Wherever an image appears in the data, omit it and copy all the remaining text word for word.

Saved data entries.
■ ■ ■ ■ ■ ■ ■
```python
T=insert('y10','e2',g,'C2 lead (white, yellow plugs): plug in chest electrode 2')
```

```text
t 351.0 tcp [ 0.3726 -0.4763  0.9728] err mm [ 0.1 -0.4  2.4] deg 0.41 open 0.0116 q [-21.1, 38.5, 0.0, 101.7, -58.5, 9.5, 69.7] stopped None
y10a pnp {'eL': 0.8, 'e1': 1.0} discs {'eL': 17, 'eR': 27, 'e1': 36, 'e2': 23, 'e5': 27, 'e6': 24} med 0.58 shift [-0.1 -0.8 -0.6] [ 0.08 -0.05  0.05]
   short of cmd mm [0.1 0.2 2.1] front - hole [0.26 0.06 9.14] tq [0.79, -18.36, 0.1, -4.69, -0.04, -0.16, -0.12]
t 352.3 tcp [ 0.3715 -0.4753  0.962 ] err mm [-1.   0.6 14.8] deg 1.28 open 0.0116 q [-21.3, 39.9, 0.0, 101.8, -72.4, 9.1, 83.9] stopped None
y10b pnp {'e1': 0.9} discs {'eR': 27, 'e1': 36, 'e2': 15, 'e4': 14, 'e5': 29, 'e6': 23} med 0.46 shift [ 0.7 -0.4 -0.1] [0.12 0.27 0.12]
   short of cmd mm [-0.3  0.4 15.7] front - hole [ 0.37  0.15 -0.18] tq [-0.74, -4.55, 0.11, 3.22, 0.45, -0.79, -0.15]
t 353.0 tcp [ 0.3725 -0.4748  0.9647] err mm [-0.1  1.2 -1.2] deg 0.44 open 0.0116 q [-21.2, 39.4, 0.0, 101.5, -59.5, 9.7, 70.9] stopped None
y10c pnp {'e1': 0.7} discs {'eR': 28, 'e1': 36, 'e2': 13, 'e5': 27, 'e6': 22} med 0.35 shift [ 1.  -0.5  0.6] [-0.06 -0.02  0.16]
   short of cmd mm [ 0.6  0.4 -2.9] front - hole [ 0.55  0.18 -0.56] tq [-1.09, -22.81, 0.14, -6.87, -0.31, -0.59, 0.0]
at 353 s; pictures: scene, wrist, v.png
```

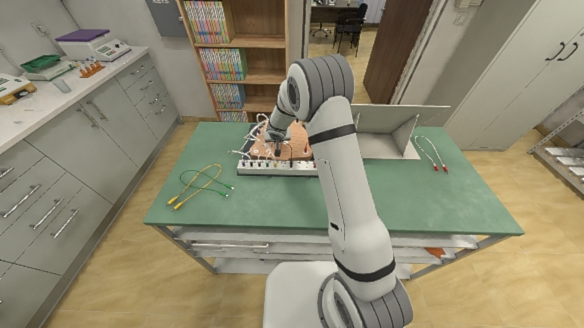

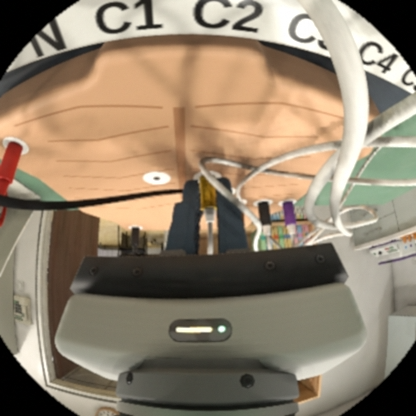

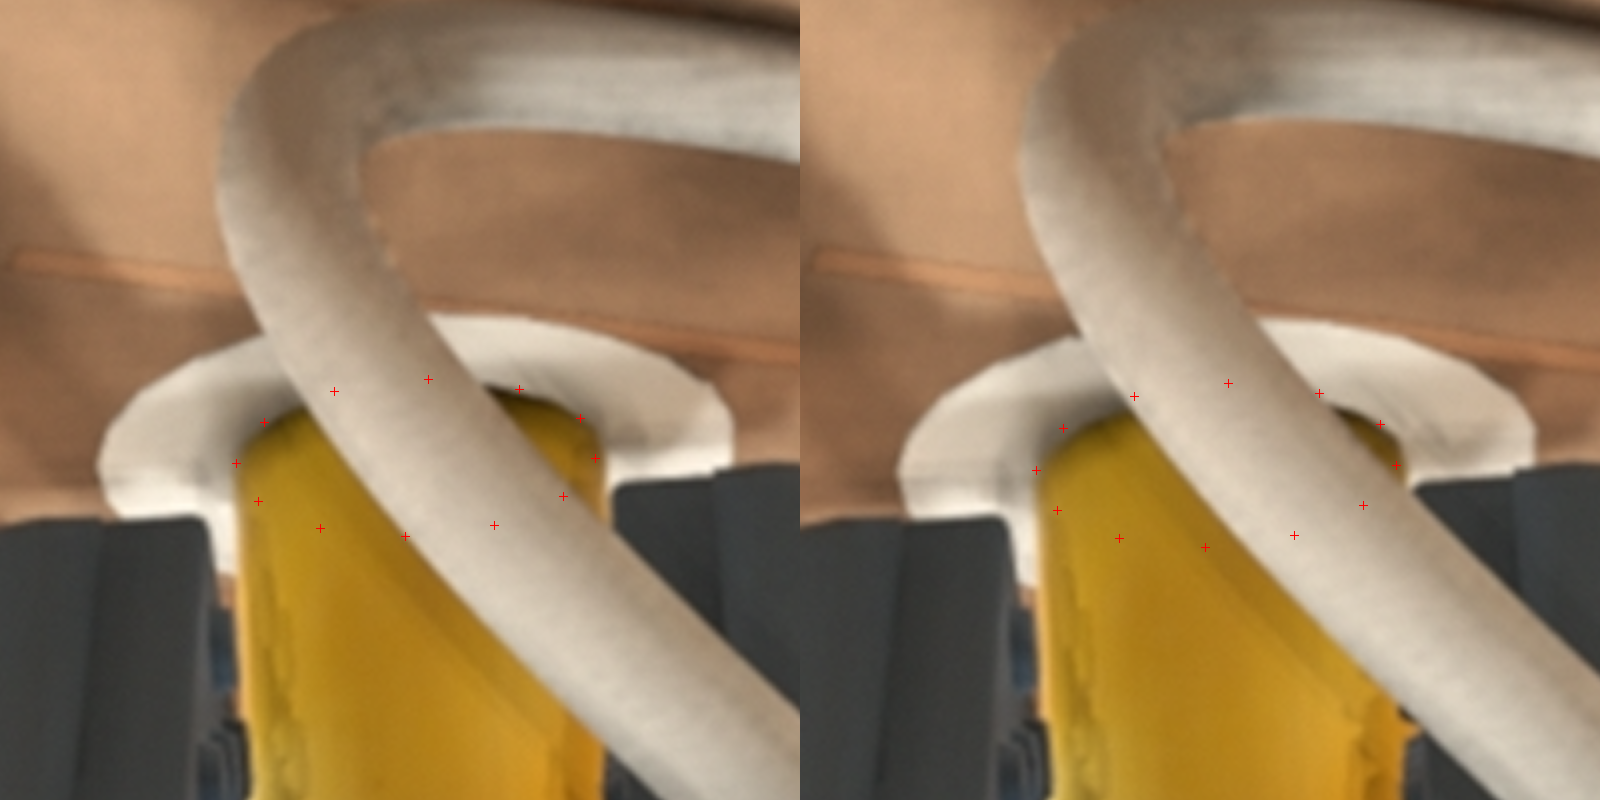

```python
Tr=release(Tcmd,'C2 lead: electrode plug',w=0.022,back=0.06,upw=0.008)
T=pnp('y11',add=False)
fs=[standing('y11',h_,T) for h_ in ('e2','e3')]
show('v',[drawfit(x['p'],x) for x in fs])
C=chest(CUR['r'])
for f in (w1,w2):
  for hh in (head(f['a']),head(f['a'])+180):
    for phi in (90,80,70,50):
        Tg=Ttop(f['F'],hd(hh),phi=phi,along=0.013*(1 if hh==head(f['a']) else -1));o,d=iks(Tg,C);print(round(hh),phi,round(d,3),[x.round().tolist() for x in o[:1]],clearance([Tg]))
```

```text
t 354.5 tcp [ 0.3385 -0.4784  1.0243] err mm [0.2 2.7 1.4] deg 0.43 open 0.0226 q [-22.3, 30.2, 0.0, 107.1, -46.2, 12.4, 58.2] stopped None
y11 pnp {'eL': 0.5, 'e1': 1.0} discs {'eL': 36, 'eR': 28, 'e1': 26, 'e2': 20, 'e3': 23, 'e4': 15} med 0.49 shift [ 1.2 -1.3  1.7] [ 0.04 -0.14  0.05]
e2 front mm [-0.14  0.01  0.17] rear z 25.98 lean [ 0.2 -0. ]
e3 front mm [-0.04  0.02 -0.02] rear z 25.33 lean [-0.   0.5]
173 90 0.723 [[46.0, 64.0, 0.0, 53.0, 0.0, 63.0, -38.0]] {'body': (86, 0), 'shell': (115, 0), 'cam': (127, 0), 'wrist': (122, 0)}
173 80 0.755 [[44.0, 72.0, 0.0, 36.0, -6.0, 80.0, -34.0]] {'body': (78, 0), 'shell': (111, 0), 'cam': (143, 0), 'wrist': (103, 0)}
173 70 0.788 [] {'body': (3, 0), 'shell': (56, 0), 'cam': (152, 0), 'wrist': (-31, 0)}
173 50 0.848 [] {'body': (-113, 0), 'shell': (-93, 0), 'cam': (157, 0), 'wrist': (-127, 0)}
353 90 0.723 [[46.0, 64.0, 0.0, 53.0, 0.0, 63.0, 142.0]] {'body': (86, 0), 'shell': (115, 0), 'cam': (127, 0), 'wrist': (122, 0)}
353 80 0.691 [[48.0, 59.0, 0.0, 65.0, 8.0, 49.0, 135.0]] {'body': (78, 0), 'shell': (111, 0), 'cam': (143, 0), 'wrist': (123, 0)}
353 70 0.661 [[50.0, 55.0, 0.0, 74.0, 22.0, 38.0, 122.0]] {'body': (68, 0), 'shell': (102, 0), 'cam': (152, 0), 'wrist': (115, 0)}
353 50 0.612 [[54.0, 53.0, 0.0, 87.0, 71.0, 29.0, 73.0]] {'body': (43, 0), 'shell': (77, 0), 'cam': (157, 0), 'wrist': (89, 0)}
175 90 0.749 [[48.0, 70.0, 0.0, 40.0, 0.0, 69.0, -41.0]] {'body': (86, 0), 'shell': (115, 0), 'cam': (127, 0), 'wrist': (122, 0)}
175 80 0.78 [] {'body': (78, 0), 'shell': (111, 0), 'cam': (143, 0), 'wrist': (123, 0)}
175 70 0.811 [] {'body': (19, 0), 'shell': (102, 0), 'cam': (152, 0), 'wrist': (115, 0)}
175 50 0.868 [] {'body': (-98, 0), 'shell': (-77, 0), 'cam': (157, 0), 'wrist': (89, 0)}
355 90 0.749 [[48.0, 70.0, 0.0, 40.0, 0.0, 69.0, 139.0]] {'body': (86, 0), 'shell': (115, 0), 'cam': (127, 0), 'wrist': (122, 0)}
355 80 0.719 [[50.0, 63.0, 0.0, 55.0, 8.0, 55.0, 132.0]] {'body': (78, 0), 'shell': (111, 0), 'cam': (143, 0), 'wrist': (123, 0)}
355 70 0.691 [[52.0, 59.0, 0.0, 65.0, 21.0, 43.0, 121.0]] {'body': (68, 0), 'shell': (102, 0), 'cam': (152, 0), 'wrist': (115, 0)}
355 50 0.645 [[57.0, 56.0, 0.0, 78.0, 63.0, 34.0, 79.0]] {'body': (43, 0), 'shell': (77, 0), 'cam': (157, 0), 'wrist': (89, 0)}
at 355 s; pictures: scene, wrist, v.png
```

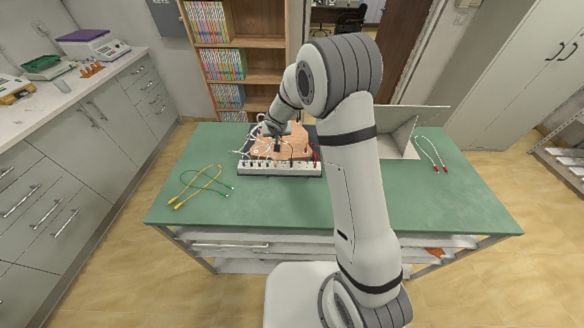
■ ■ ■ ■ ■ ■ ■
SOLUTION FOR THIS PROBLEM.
```python
T=insert('y10','e2',g,'C2 lead (white, yellow plugs): plug in chest electrode 2')
```

```text
t 351.0 tcp [ 0.3726 -0.4763  0.9728] err mm [ 0.1 -0.4  2.4] deg 0.41 open 0.0116 q [-21.1, 38.5, 0.0, 101.7, -58.5, 9.5, 69.7] stopped None
y10a pnp {'eL': 0.8, 'e1': 1.0} discs {'eL': 17, 'eR': 27, 'e1': 36, 'e2': 23, 'e5': 27, 'e6': 24} med 0.58 shift [-0.1 -0.8 -0.6] [ 0.08 -0.05  0.05]
   short of cmd mm [0.1 0.2 2.1] front - hole [0.26 0.06 9.14] tq [0.79, -18.36, 0.1, -4.69, -0.04, -0.16, -0.12]
t 352.3 tcp [ 0.3715 -0.4753  0.962 ] err mm [-1.   0.6 14.8] deg 1.28 open 0.0116 q [-21.3, 39.9, 0.0, 101.8, -72.4, 9.1, 83.9] stopped None
y10b pnp {'e1': 0.9} discs {'eR': 27, 'e1': 36, 'e2': 15, 'e4': 14, 'e5': 29, 'e6': 23} med 0.46 shift [ 0.7 -0.4 -0.1] [0.12 0.27 0.12]
   short of cmd mm [-0.3  0.4 15.7] front - hole [ 0.37  0.15 -0.18] tq [-0.74, -4.55, 0.11, 3.22, 0.45, -0.79, -0.15]
t 353.0 tcp [ 0.3725 -0.4748  0.9647] err mm [-0.1  1.2 -1.2] deg 0.44 open 0.0116 q [-21.2, 39.4, 0.0, 101.5, -59.5, 9.7, 70.9] stopped None
y10c pnp {'e1': 0.7} discs {'eR': 28, 'e1': 36, 'e2': 13, 'e5': 27, 'e6': 22} med 0.35 shift [ 1.  -0.5  0.6] [-0.06 -0.02  0.16]
   short of cmd mm [ 0.6  0.4 -2.9] front - hole [ 0.55  0.18 -0.56] tq [-1.09, -22.81, 0.14, -6.87, -0.31, -0.59, 0.0]
at 353 s; pictures: scene, wrist, v.png
```




```python
Tr=release(Tcmd,'C2 lead: electrode plug',w=0.022,back=0.06,upw=0.008)
T=pnp('y11',add=False)
fs=[standing('y11',h_,T) for h_ in ('e2','e3')]
show('v',[drawfit(x['p'],x) for x in fs])
C=chest(CUR['r'])
for f in (w1,w2):
  for hh in (head(f['a']),head(f['a'])+180):
    for phi in (90,80,70,50):
        Tg=Ttop(f['F'],hd(hh),phi=phi,along=0.013*(1 if hh==head(f['a']) else -1));o,d=iks(Tg,C);print(round(hh),phi,round(d,3),[x.round().tolist() for x in o[:1]],clearance([Tg]))
```

```text
t 354.5 tcp [ 0.3385 -0.4784  1.0243] err mm [0.2 2.7 1.4] deg 0.43 open 0.0226 q [-22.3, 30.2, 0.0, 107.1, -46.2, 12.4, 58.2] stopped None
y11 pnp {'eL': 0.5, 'e1': 1.0} discs {'eL': 36, 'eR': 28, 'e1': 26, 'e2': 20, 'e3': 23, 'e4': 15} med 0.49 shift [ 1.2 -1.3  1.7] [ 0.04 -0.14  0.05]
e2 front mm [-0.14  0.01  0.17] rear z 25.98 lean [ 0.2 -0. ]
e3 front mm [-0.04  0.02 -0.02] rear z 25.33 lean [-0.   0.5]
173 90 0.723 [[46.0, 64.0, 0.0, 53.0, 0.0, 63.0, -38.0]] {'body': (86, 0), 'shell': (115, 0), 'cam': (127, 0), 'wrist': (122, 0)}
173 80 0.755 [[44.0, 72.0, 0.0, 36.0, -6.0, 80.0, -34.0]] {'body': (78, 0), 'shell': (111, 0), 'cam': (143, 0), 'wrist': (103, 0)}
173 70 0.788 [] {'body': (3, 0), 'shell': (56, 0), 'cam': (152, 0), 'wrist': (-31, 0)}
173 50 0.848 [] {'body': (-113, 0), 'shell': (-93, 0), 'cam': (157, 0), 'wrist': (-127, 0)}
353 90 0.723 [[46.0, 64.0, 0.0, 53.0, 0.0, 63.0, 142.0]] {'body': (86, 0), 'shell': (115, 0), 'cam': (127, 0), 'wrist': (122, 0)}
353 80 0.691 [[48.0, 59.0, 0.0, 65.0, 8.0, 49.0, 135.0]] {'body': (78, 0), 'shell': (111, 0), 'cam': (143, 0), 'wrist': (123, 0)}
353 70 0.661 [[50.0, 55.0, 0.0, 74.0, 22.0, 38.0, 122.0]] {'body': (68, 0), 'shell': (102, 0), 'cam': (152, 0), 'wrist': (115, 0)}
353 50 0.612 [[54.0, 53.0, 0.0, 87.0, 71.0, 29.0, 73.0]] {'body': (43, 0), 'shell': (77, 0), 'cam': (157, 0), 'wrist': (89, 0)}
175 90 0.749 [[48.0, 70.0, 0.0, 40.0, 0.0, 69.0, -41.0]] {'body': (86, 0), 'shell': (115, 0), 'cam': (127, 0), 'wrist': (122, 0)}
175 80 0.78 [] {'body': (78, 0), 'shell': (111, 0), 'cam': (143, 0), 'wrist': (123, 0)}
175 70 0.811 [] {'body': (19, 0), 'shell': (102, 0), 'cam': (152, 0), 'wrist': (115, 0)}
175 50 0.868 [] {'body': (-98, 0), 'shell': (-77, 0), 'cam': (157, 0), 'wrist': (89, 0)}
355 90 0.749 [[48.0, 70.0, 0.0, 40.0, 0.0, 69.0, 139.0]] {'body': (86, 0), 'shell': (115, 0), 'cam': (127, 0), 'wrist': (122, 0)}
355 80 0.719 [[50.0, 63.0, 0.0, 55.0, 8.0, 55.0, 132.0]] {'body': (78, 0), 'shell': (111, 0), 'cam': (143, 0), 'wrist': (123, 0)}
355 70 0.691 [[52.0, 59.0, 0.0, 65.0, 21.0, 43.0, 121.0]] {'body': (68, 0), 'shell': (102, 0), 'cam': (152, 0), 'wrist': (115, 0)}
355 50 0.645 [[57.0, 56.0, 0.0, 78.0, 63.0, 34.0, 79.0]] {'body': (43, 0), 'shell': (77, 0), 'cam': (157, 0), 'wrist': (89, 0)}
at 355 s; pictures: scene, wrist, v.png
```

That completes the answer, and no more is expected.